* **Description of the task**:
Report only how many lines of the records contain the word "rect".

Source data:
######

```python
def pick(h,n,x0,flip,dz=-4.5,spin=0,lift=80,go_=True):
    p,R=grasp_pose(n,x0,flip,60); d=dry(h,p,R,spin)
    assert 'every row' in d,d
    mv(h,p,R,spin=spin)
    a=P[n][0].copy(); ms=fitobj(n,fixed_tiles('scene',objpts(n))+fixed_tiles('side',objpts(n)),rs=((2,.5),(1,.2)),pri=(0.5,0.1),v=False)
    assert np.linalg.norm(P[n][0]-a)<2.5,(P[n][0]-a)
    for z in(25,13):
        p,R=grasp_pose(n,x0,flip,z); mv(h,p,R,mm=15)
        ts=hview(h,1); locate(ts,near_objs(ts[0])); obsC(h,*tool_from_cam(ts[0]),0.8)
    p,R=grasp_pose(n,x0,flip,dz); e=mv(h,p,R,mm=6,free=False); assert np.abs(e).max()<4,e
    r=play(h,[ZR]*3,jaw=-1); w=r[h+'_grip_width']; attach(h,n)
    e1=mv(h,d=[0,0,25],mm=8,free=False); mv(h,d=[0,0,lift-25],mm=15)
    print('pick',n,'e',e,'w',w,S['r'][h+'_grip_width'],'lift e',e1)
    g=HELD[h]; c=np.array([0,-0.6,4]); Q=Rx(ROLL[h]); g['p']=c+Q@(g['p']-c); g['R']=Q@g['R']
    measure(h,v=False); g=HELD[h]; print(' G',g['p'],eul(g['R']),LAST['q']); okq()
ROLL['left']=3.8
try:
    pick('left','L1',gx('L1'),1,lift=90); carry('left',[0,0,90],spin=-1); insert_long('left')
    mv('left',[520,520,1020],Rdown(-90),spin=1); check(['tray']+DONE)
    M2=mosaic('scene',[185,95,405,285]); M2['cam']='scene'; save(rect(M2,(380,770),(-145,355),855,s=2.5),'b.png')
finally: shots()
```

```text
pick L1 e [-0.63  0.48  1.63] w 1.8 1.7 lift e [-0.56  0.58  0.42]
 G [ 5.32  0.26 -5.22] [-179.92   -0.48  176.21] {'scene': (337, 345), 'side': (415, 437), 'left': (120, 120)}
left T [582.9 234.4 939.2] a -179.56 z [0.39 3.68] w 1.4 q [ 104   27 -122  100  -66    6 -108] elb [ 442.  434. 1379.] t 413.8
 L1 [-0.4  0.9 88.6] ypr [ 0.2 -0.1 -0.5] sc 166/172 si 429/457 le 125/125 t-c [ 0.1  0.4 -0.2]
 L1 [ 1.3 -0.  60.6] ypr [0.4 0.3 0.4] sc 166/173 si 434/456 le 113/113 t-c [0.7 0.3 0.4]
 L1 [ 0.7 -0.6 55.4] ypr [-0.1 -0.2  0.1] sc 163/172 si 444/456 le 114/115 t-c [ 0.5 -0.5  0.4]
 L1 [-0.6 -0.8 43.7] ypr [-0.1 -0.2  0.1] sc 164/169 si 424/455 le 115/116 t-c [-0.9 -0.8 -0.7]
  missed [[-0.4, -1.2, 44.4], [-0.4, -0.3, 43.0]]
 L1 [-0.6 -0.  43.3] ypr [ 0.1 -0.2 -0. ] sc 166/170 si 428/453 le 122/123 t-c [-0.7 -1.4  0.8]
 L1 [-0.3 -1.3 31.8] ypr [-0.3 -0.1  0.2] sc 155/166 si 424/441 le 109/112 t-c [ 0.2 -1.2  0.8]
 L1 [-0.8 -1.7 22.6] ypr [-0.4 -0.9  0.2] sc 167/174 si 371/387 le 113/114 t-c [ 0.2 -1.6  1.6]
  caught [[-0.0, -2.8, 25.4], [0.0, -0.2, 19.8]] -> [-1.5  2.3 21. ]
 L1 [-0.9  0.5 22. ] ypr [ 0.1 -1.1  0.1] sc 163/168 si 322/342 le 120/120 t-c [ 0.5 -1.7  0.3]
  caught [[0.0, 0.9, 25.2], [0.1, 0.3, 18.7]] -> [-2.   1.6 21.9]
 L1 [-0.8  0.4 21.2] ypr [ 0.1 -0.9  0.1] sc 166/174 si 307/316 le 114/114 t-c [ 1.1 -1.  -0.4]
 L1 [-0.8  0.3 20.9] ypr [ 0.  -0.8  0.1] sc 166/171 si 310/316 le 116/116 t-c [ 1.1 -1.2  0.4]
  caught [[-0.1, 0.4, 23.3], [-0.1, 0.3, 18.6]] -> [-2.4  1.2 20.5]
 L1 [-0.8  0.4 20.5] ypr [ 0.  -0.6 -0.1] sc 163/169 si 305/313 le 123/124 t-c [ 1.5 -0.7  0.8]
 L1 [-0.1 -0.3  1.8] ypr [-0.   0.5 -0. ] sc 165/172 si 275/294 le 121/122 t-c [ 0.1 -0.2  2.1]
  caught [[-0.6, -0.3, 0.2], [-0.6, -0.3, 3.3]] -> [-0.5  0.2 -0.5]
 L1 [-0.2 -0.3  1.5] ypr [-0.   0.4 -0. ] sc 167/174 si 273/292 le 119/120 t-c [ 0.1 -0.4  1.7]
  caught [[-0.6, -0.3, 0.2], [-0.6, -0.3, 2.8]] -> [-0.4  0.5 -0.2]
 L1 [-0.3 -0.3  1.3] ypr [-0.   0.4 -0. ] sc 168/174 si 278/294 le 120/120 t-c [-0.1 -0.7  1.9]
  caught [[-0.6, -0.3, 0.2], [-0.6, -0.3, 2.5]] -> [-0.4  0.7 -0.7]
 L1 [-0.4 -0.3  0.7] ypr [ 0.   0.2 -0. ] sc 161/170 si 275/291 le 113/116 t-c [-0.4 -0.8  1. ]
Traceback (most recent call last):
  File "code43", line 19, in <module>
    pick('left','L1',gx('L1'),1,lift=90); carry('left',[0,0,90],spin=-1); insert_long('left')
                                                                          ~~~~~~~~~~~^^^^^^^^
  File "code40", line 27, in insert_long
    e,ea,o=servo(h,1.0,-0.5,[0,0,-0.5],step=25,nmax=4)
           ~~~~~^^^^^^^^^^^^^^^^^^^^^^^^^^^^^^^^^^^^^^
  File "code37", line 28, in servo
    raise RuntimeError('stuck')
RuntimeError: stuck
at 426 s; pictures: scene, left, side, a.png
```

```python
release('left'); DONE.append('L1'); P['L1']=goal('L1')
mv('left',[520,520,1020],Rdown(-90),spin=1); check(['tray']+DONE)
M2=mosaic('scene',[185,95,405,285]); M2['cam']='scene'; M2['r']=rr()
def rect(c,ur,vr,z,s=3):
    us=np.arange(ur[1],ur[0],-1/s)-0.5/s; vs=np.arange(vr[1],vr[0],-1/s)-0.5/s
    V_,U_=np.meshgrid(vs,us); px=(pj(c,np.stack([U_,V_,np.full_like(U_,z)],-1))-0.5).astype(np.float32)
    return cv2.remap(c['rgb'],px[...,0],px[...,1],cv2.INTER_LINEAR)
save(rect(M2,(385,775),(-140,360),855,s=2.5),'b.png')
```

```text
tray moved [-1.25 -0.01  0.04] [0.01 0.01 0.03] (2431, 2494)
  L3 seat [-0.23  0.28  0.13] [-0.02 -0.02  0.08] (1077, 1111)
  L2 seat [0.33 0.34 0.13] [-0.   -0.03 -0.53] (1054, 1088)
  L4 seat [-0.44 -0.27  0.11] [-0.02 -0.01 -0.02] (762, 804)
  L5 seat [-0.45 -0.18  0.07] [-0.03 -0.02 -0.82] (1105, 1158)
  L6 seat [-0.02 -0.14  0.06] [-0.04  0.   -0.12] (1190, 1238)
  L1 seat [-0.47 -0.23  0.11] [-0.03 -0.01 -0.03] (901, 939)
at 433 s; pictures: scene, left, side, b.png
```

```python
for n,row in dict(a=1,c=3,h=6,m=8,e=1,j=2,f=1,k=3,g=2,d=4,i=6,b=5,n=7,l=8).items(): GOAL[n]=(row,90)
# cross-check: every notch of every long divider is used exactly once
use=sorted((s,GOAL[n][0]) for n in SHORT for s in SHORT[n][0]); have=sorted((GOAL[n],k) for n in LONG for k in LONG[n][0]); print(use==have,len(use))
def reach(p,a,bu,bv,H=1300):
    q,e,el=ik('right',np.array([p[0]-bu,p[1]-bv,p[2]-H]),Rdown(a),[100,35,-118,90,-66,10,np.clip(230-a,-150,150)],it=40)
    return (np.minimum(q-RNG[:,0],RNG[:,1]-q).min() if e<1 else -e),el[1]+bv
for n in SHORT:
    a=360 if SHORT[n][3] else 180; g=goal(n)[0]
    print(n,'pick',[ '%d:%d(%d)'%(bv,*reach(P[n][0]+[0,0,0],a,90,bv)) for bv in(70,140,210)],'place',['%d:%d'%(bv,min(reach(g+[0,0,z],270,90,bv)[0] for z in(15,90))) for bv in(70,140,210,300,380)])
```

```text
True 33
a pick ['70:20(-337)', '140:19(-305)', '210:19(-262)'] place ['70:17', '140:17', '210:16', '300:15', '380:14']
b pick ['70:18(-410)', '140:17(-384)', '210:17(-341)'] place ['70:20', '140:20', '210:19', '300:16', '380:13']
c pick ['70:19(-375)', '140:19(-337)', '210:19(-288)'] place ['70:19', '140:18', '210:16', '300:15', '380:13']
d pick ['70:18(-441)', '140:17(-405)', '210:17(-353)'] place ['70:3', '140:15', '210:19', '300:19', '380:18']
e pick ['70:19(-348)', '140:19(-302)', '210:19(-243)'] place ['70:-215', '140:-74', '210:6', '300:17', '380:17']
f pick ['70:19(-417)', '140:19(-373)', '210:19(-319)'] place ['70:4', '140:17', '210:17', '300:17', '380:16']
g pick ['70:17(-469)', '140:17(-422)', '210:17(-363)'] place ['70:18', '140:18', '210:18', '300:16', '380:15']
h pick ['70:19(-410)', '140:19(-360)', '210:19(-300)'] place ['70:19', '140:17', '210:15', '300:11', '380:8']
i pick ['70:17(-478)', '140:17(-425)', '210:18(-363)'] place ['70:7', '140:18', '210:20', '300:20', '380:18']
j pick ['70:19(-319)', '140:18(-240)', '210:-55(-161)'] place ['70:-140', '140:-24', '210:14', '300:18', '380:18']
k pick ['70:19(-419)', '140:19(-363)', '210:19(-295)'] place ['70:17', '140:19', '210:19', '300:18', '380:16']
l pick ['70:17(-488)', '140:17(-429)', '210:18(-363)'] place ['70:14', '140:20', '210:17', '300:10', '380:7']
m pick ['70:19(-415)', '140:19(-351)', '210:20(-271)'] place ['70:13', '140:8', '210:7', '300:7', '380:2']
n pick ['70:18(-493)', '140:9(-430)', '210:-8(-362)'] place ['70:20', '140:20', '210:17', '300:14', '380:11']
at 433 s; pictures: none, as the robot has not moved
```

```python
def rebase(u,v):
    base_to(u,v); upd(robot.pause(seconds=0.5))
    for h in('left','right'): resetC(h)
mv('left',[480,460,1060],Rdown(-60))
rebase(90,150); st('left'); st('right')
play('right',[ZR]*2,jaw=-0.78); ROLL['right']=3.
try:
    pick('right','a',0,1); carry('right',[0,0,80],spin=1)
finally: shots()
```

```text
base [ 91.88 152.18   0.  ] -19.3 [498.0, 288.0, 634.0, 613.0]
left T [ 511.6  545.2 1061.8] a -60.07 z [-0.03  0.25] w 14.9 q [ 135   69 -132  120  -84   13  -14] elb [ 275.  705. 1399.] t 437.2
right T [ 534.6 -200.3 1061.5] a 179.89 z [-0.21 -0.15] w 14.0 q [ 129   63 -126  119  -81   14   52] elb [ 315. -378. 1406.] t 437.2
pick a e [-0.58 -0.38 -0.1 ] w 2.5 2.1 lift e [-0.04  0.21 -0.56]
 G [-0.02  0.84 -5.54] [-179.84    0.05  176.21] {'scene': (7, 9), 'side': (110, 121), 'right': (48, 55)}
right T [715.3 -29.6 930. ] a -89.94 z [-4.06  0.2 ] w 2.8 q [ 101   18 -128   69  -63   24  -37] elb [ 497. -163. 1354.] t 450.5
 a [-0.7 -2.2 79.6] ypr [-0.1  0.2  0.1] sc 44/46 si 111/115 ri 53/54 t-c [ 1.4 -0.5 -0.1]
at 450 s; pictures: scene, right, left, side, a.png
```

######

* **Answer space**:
3